I got interested when I hit a news show where experts were talking for the millionth time about the Kennedy assassination. They said there was new evidence that Kennedy had been snuffed by Oswald, working with the CIA, the FBI, and the Mafia. Oswald’s picture as a young punk holding a rifle came up again and again. His wife, an old white-haired Russian-American lady, was talking about how he was in bed. Seems he couldn’t get enough. Used to drive her crazy.
Maybe that’s why he shot Kennedy. Jealousy, because old J.F.K. was getting it by the truck load.
Oswald had done it.

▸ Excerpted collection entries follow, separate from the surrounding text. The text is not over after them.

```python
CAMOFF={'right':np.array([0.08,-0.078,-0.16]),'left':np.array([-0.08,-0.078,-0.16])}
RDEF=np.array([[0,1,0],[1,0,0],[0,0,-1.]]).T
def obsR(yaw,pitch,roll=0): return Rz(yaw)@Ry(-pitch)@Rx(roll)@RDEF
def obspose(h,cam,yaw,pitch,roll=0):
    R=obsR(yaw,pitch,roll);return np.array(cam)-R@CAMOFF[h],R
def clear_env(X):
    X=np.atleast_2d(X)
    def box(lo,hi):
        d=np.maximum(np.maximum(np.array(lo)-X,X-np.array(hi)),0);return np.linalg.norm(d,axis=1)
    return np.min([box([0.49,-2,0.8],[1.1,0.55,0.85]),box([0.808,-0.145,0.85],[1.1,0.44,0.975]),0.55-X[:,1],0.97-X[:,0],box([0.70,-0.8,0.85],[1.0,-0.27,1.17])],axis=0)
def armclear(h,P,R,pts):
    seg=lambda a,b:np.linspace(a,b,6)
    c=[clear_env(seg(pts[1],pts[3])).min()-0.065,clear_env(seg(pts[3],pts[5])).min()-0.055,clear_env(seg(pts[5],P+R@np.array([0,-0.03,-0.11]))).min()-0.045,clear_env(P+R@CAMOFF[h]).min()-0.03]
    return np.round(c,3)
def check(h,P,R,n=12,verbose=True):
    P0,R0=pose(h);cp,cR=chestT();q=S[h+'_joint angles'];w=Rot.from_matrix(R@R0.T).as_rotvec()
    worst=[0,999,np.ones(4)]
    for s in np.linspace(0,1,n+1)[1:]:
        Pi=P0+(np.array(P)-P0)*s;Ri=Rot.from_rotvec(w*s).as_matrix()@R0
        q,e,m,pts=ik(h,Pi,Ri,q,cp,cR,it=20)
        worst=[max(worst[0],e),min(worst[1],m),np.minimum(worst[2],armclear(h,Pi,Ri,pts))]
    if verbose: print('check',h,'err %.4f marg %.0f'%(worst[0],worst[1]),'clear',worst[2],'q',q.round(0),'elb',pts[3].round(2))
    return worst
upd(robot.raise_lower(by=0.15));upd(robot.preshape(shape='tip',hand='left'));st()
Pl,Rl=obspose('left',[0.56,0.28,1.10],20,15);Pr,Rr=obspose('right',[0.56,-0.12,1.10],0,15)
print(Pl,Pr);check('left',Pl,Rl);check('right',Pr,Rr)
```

He had gotten the world by the balls and twisted. He had caused a hundred million heartaches. He was invisible too, and then he picked up that Mannlicher-Carcano rifle and pulled the trigger and he was everywhere. The guy had to be one of the hundred most famous people of the twentieth century. If he could do it, so could I.
And then I saw it! I had the vision! It was me up there on the screen, talking with Ted Koppel. Amazing! When I clicked to the next channel, there I was on it, talking to somebody famous. No matter how fast I fired the control, there I was. In some of them I looked different — older, wearing different clothes — but it was my face on the screen. Everyone was looking at me, all over the world. Asking my opinion about things. All I really wanted was for them to say my name: Buddy Tate, and keep it in their minds, so when they saw me they’d really see me. I wouldn’t be some jerk who was invisible, I would be Buddy fucking Tate!
I punched that control until my fingers got tired, and on every channel found more pictures of me. Sure, I wondered a little about how I got there, but I take it when it comes.... If I was crazy, so what?
I got scared when I stopped seeing myself. Suddenly I was gone from the screen, and
there was Thomas Flood talking down to people who were kneeling and praying and dropping their crutches. Telephone numbers flashed on the screen asking for pledges.
I hit the control. But on channel after channel, I was gone, faster than a commercial for dog food. Just a blip on the screen, and then gone. It hit me in the gut and I just kind of rolled around in front of the television in pain while Robin’s father talked about coming to San Francisco to clean house on witches and pornographers. I was sure he could see me rolling around in pain, but his eyes just looked right through me as if I wasn’t there. His face filled the whole screen, and his mouth was telling me what to do. I shut off the sound, but big letters crawled across the screen:
It is never too late to save a soul.
I wondered if I had one, and if I did, was there any hope for it? But hell, what’s a soul but another shuck that guys like Flood sold you? I didn’t need a soul, I needed a clean hit — right between this mother-fucker’s eyes. If I didn’t exist on his channel, then I swore he wouldn’t exist on any channel. I, Buddy Tate, claimed them all.
I watched, trying to chill out, as Flood fleeced the suckers. He was scary. The flying saucer people would surely grab him and take him up and away — just up and away — if I didn’t get to him first.
I thought about him torturing and messing with Robin and I felt how easy it would be to snuff him. I just had to get close enough, and she could help me get there. Then the whole world could tune in on our wedding...
I must have been hallucinating: what would we do, married? Couldn’t bring that in clear on my own screen. Static. Interference. Buy a house? Ride motorcycles together? Run from the law?
Maybe we’d even have a litter of replicas of ourselves we would have to beat so they’d be like Mom and Pop? Then there’d be a smelly old dog who’d find Robin’s bloody tampax on the floor and chew it. Bills. Taxes. No thanks.